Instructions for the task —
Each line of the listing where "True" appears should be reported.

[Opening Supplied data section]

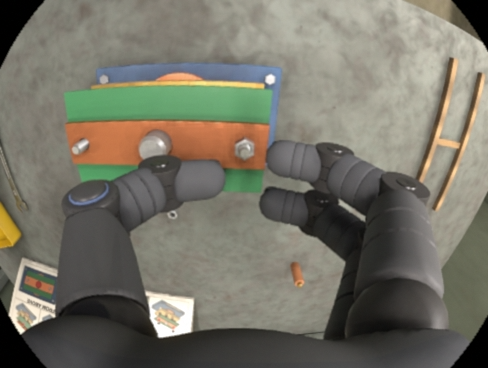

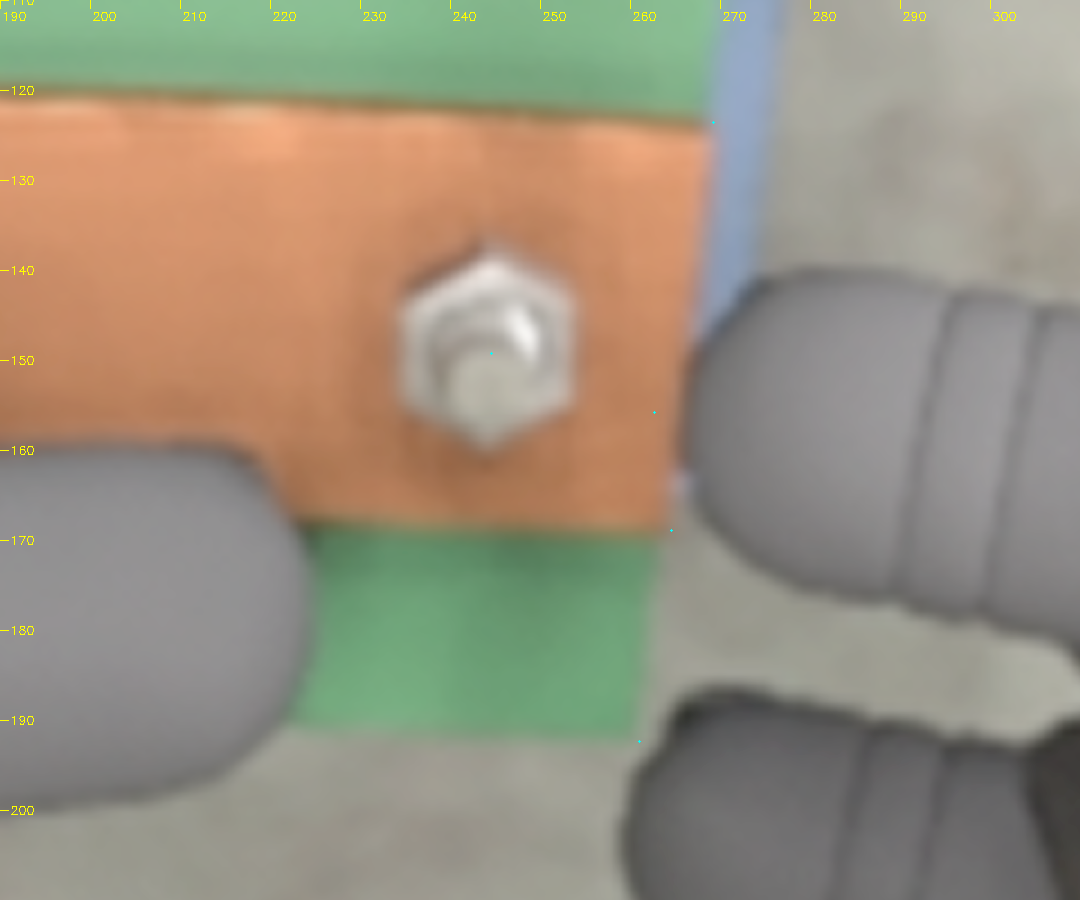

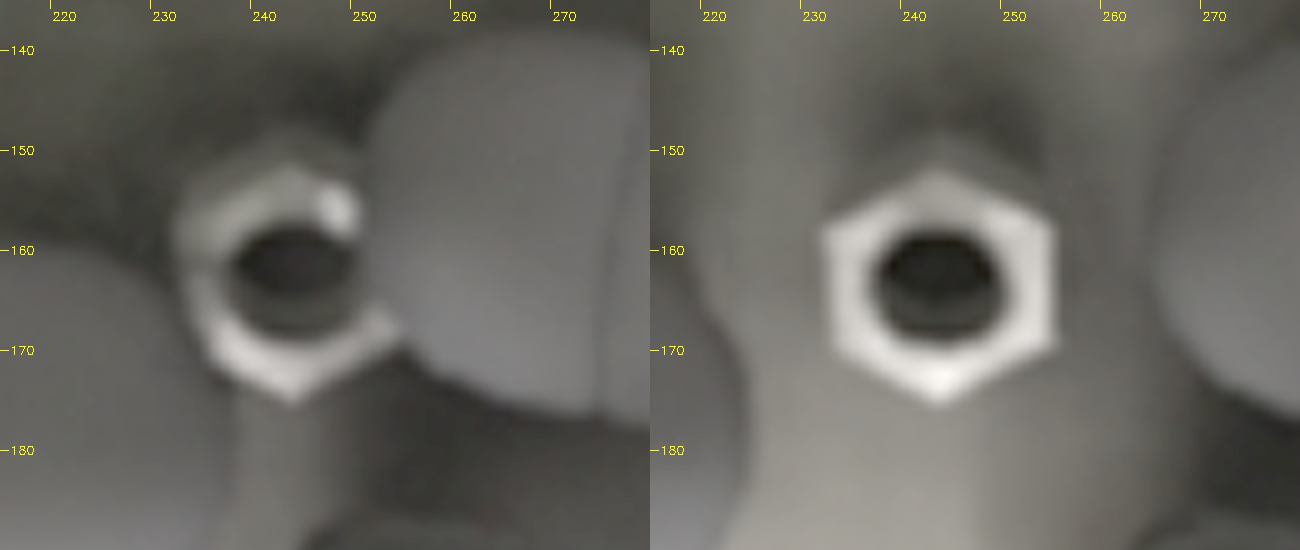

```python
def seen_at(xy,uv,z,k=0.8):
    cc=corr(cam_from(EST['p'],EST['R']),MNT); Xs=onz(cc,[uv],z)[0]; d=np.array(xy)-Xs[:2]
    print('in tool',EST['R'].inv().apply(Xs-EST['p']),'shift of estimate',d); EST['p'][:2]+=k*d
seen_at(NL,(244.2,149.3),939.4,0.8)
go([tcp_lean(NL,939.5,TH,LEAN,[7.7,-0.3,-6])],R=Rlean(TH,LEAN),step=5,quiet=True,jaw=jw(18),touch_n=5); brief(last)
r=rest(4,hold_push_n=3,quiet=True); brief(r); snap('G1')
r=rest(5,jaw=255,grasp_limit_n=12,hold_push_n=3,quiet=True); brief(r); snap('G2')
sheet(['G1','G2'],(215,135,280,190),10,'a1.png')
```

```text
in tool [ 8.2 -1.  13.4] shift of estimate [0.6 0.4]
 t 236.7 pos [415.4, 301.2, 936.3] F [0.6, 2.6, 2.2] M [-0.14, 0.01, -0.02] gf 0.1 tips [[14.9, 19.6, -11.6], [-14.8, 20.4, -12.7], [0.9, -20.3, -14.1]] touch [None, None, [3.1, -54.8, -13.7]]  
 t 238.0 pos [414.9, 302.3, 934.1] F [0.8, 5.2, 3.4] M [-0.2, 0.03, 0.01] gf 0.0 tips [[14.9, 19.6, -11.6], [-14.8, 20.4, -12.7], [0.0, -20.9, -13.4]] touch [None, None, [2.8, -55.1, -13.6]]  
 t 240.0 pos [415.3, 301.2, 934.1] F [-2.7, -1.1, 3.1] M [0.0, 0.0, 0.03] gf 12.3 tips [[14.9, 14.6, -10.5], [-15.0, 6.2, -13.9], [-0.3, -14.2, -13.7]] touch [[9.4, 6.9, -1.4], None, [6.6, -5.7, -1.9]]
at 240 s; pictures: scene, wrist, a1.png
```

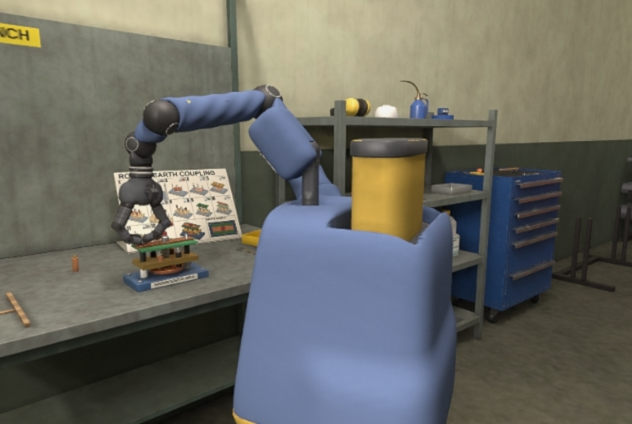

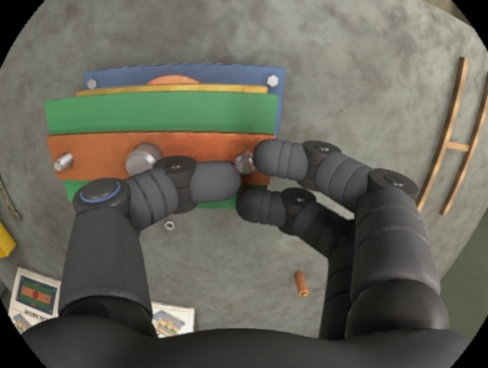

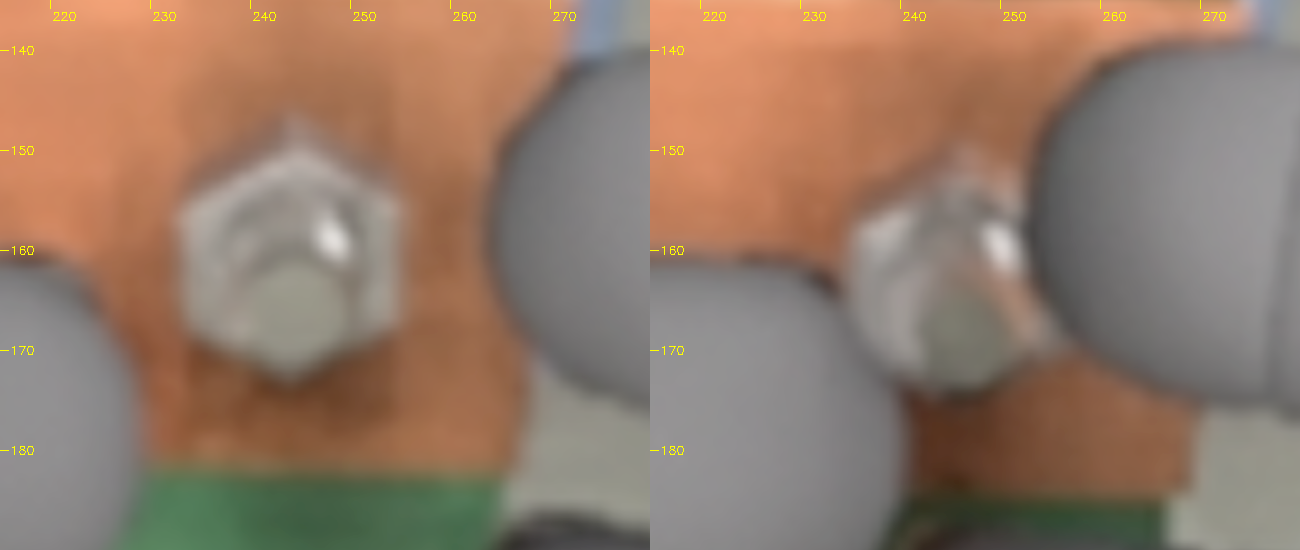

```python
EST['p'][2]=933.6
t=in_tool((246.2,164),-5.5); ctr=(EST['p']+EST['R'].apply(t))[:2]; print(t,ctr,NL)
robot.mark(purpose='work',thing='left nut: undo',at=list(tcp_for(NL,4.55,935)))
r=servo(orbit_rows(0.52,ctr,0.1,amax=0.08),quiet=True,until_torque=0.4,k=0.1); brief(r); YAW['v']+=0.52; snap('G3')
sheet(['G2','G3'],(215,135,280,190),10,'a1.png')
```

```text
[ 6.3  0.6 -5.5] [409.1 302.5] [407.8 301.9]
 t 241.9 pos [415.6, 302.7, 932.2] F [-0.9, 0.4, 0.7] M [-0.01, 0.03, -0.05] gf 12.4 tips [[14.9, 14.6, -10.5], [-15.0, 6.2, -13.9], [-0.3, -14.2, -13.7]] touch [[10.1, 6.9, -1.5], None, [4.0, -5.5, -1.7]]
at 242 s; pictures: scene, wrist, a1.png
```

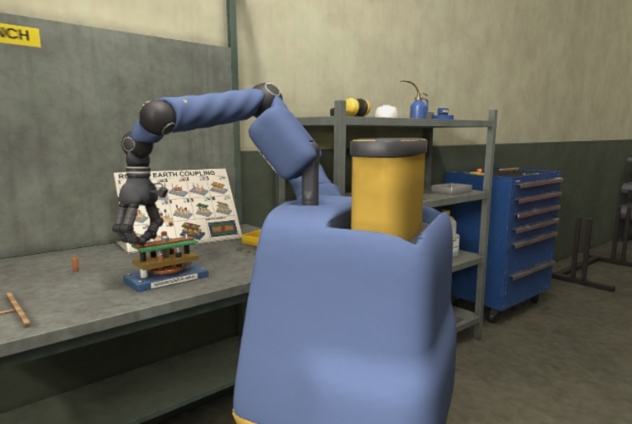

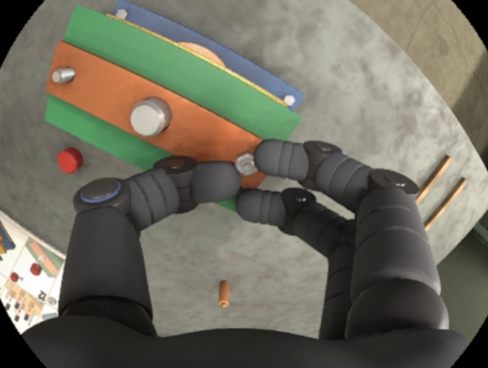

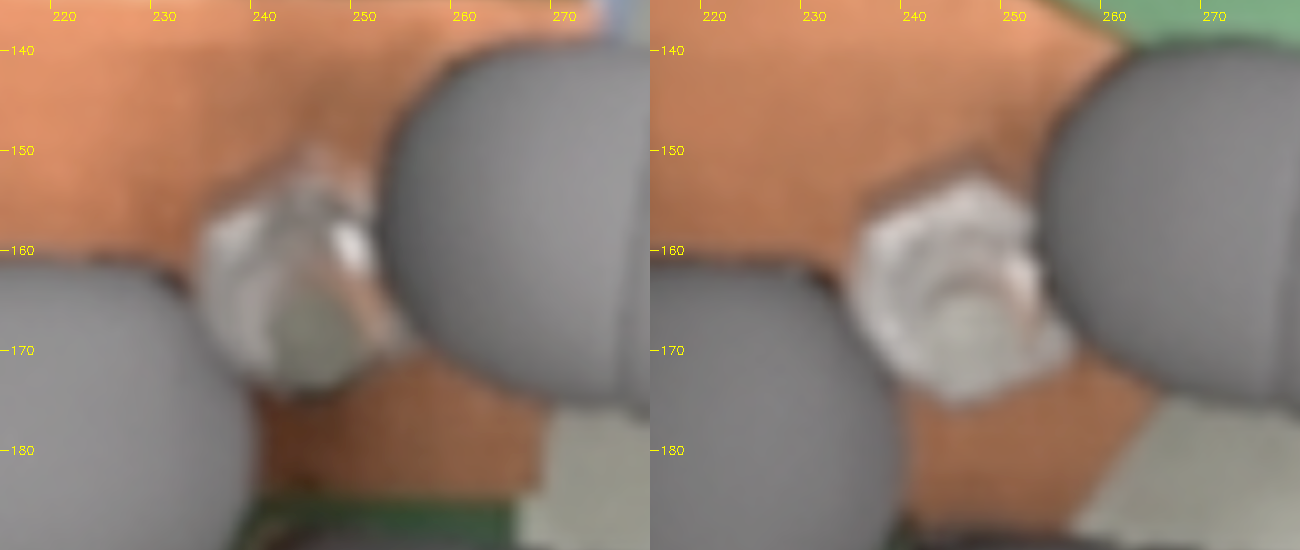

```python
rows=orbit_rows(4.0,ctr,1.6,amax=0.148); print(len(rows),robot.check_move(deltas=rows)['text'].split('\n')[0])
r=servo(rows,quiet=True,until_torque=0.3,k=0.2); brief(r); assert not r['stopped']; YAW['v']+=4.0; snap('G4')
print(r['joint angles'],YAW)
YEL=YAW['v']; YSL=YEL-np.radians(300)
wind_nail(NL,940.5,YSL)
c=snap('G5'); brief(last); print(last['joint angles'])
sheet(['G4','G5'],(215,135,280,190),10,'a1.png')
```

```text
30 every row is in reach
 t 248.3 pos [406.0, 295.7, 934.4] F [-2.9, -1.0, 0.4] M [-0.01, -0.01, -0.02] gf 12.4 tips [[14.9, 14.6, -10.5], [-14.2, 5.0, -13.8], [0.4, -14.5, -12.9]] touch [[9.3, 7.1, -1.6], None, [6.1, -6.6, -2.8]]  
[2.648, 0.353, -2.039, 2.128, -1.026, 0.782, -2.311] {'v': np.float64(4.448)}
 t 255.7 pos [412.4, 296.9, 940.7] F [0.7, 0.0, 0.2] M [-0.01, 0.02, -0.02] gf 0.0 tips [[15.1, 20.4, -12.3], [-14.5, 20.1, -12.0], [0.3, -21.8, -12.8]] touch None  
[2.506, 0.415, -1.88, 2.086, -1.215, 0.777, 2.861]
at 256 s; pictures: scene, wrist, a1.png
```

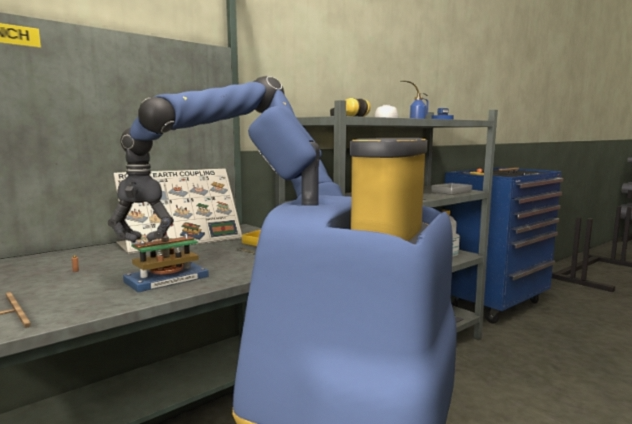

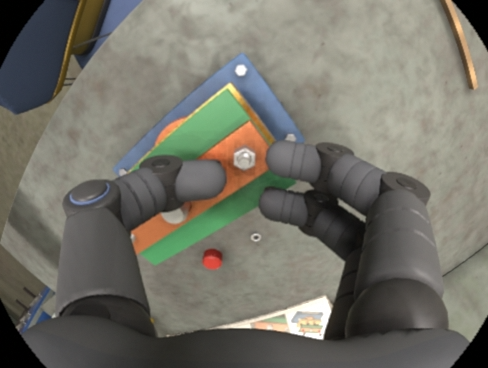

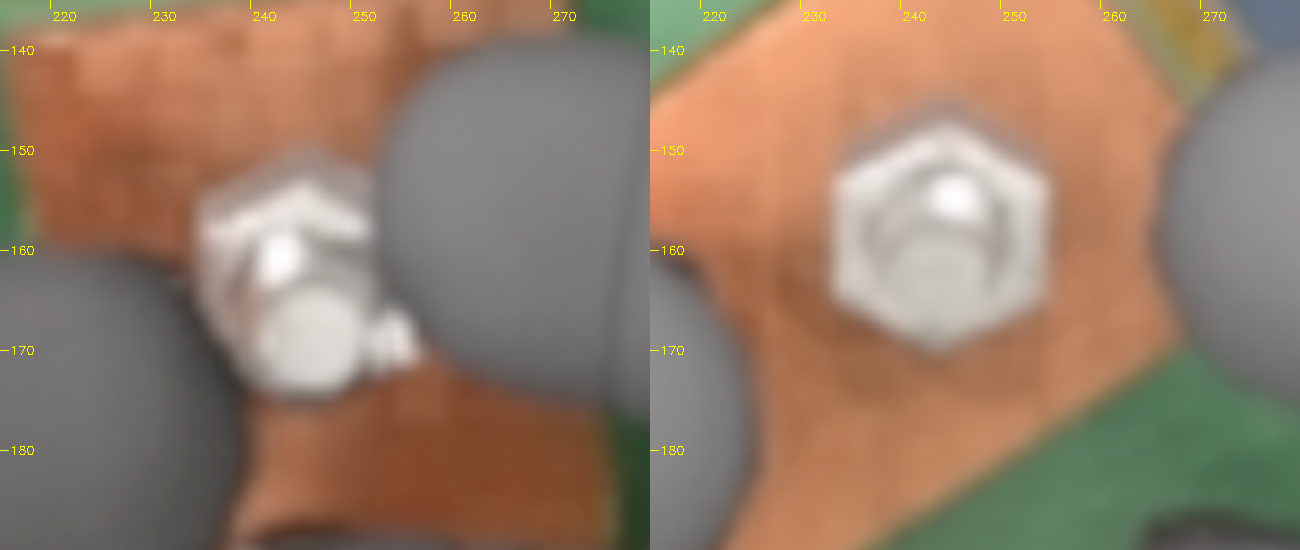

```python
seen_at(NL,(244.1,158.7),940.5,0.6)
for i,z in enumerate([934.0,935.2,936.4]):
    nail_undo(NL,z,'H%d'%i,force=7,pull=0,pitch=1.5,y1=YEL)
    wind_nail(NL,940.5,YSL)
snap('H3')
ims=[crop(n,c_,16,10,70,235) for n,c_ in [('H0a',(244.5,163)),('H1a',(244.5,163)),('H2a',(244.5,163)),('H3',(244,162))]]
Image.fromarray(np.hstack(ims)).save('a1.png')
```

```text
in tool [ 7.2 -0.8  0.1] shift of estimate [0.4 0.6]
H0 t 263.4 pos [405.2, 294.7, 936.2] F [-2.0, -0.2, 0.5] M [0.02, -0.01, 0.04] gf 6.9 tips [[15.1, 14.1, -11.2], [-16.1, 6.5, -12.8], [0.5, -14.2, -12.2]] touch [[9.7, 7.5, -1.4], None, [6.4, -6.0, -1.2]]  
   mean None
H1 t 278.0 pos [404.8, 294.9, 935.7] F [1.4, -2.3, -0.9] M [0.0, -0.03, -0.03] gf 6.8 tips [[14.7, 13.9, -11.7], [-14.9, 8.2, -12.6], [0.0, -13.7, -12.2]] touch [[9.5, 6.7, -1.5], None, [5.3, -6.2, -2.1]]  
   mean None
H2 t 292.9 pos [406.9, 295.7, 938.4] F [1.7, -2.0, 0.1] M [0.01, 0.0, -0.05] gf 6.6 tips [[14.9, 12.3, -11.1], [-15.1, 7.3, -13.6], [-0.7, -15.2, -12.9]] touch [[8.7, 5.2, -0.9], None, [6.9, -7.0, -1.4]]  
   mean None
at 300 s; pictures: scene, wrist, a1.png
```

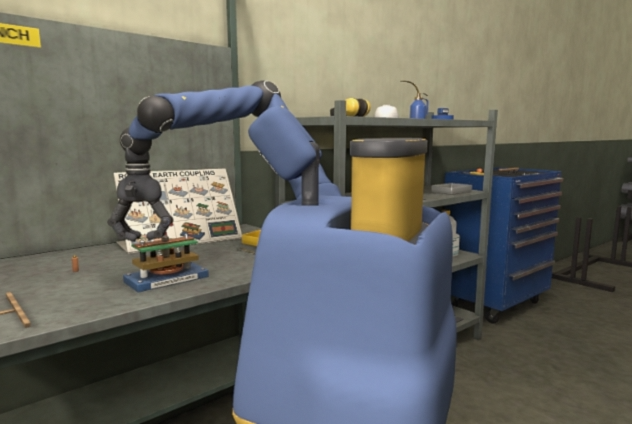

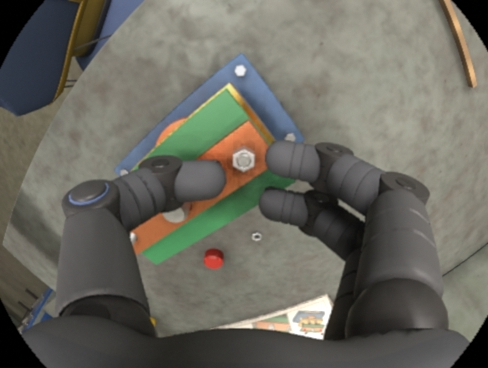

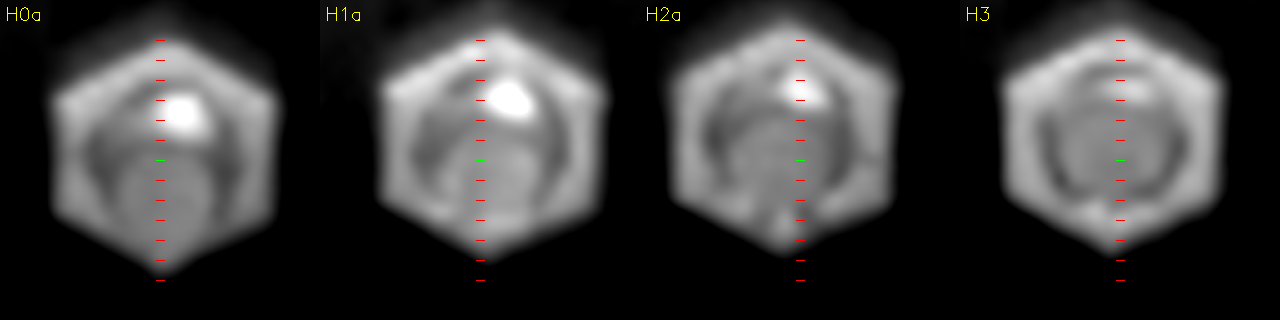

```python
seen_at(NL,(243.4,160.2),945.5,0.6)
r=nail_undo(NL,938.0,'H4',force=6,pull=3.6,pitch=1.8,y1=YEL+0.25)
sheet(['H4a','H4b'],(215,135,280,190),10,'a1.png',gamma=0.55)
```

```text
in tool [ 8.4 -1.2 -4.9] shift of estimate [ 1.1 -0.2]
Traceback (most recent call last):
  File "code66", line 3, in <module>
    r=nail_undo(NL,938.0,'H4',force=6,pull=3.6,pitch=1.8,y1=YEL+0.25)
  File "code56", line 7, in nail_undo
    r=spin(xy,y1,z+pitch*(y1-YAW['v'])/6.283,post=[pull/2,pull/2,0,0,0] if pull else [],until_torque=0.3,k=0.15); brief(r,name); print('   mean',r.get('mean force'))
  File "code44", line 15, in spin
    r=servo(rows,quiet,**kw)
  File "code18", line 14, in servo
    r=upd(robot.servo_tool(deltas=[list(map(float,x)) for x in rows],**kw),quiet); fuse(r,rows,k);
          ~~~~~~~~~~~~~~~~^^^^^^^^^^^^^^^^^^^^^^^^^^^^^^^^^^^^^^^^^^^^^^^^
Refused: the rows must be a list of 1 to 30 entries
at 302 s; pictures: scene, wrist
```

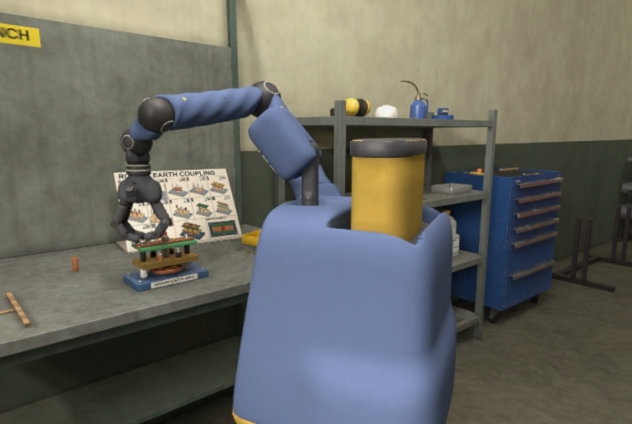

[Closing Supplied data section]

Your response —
go([tcp_lean(NL,939.5,TH,LEAN,[7.7,-0.3,-6])],R=Rlean(TH,LEAN),step=5,quiet=True,jaw=jw(18),touch_n=5); brief(last)
r=rest(4,hold_push_n=3,quiet=True); brief(r); snap('G1')
r=rest(5,jaw=255,grasp_limit_n=12,hold_push_n=3,quiet=True); brief(r); snap('G2')
r=servo(orbit_rows(0.52,ctr,0.1,amax=0.08),quiet=True,until_torque=0.4,k=0.1); brief(r); YAW['v']+=0.52; snap('G3')
r=servo(rows,quiet=True,until_torque=0.3,k=0.2); brief(r); assert not r['stopped']; YAW['v']+=4.0; snap('G4')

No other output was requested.